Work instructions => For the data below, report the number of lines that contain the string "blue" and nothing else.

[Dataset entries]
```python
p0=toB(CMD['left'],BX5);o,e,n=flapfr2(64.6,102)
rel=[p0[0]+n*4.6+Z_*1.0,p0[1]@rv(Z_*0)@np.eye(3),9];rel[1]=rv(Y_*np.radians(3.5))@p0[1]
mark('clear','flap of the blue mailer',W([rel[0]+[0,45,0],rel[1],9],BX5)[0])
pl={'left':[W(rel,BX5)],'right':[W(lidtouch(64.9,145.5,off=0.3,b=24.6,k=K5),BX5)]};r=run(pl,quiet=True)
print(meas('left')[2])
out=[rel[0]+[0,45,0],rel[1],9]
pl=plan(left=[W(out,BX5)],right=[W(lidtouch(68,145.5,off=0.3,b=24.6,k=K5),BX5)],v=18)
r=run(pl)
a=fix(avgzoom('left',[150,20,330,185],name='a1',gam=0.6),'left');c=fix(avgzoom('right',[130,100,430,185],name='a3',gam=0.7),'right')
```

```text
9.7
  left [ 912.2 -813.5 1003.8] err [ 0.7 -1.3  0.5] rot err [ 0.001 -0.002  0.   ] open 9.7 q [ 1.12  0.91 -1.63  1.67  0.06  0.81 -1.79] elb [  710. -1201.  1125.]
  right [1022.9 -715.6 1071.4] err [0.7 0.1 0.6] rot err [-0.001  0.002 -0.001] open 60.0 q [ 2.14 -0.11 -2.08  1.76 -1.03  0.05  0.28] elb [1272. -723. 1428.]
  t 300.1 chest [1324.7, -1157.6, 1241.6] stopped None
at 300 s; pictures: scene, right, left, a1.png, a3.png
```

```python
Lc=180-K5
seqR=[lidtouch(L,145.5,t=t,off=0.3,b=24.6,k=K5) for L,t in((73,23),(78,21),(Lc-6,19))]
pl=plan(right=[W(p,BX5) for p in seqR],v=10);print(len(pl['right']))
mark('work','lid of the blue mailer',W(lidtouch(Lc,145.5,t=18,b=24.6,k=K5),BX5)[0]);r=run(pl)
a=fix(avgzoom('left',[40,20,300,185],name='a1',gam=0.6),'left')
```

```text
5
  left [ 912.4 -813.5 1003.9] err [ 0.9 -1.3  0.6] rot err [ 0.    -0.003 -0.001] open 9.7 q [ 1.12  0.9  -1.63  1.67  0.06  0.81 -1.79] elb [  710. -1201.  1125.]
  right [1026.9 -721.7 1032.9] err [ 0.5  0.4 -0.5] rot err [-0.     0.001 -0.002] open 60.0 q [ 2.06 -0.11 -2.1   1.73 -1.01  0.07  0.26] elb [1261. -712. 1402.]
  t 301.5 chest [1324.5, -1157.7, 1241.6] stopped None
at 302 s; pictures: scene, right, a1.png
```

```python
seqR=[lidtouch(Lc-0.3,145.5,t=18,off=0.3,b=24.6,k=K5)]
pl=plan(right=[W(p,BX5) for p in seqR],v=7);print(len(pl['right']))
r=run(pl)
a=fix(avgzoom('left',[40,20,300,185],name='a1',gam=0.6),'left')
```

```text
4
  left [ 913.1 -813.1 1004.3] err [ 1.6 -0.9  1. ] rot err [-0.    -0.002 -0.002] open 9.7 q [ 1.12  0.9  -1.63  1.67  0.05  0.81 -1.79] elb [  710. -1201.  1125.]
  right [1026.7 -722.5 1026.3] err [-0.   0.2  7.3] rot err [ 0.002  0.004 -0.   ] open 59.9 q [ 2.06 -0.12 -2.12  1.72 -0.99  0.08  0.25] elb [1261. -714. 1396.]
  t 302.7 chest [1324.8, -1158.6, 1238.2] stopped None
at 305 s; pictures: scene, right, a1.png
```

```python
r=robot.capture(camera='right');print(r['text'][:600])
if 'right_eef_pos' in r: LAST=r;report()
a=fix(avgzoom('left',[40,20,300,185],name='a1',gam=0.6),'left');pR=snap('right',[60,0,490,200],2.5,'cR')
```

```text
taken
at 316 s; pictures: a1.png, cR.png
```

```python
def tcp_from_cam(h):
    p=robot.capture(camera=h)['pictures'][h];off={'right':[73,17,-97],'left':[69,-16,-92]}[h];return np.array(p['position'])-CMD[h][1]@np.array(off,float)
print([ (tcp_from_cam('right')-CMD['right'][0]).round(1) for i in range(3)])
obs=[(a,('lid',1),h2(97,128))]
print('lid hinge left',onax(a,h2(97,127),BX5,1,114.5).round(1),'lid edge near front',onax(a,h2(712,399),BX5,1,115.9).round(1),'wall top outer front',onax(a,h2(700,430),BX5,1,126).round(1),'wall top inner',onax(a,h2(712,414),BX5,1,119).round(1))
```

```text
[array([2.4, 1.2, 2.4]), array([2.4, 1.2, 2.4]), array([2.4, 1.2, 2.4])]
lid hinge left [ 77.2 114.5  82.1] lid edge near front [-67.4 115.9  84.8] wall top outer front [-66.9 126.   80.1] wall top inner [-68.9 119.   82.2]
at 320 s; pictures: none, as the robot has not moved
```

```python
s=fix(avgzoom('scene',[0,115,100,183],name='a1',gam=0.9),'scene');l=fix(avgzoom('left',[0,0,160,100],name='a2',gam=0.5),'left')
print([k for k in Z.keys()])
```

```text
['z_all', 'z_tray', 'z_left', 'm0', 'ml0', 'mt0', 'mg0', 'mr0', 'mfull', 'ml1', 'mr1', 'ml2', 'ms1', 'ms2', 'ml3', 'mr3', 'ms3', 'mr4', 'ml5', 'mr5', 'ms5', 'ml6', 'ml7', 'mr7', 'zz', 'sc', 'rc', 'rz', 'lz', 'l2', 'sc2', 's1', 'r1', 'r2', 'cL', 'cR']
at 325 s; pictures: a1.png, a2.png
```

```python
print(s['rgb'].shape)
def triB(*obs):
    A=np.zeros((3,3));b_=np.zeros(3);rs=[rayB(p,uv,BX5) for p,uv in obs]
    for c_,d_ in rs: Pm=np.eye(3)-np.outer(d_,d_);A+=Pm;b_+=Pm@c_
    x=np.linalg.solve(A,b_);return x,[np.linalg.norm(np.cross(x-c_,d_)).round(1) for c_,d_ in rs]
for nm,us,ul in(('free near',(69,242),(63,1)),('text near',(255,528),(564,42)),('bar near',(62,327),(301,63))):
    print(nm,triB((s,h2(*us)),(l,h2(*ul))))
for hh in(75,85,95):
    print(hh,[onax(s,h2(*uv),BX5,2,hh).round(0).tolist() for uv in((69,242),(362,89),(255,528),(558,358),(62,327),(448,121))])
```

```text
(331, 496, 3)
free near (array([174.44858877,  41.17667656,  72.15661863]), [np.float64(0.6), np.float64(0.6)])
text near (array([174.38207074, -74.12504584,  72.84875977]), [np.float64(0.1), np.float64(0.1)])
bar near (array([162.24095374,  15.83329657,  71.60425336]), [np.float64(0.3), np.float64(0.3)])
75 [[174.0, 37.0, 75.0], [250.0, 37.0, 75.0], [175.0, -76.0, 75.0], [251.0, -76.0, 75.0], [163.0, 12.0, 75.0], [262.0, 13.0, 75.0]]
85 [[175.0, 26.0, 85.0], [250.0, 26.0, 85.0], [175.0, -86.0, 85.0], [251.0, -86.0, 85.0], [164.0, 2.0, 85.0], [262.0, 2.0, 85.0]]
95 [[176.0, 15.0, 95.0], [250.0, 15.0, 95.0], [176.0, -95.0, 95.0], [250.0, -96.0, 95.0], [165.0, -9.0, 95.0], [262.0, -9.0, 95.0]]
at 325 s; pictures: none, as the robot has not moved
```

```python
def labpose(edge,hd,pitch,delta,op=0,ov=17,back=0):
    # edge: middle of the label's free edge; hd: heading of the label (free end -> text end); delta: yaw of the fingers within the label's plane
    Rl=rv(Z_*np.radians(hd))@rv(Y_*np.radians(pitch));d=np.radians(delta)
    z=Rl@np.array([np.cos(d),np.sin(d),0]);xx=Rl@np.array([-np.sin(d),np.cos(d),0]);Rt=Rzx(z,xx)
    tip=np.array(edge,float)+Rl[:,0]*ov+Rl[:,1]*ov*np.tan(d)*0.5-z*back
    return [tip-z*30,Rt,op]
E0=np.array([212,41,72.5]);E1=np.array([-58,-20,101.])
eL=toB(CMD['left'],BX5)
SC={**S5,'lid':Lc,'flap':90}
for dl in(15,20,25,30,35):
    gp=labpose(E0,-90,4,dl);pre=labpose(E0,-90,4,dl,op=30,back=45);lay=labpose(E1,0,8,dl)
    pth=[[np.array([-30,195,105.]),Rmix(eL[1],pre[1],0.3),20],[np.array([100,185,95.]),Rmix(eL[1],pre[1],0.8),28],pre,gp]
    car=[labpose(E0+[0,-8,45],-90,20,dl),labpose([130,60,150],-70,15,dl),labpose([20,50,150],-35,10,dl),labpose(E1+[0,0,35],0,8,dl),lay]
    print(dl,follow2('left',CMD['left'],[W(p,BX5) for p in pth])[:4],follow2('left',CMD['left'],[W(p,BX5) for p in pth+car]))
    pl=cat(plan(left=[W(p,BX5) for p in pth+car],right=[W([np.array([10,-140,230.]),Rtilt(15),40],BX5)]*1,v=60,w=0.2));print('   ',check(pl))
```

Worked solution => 2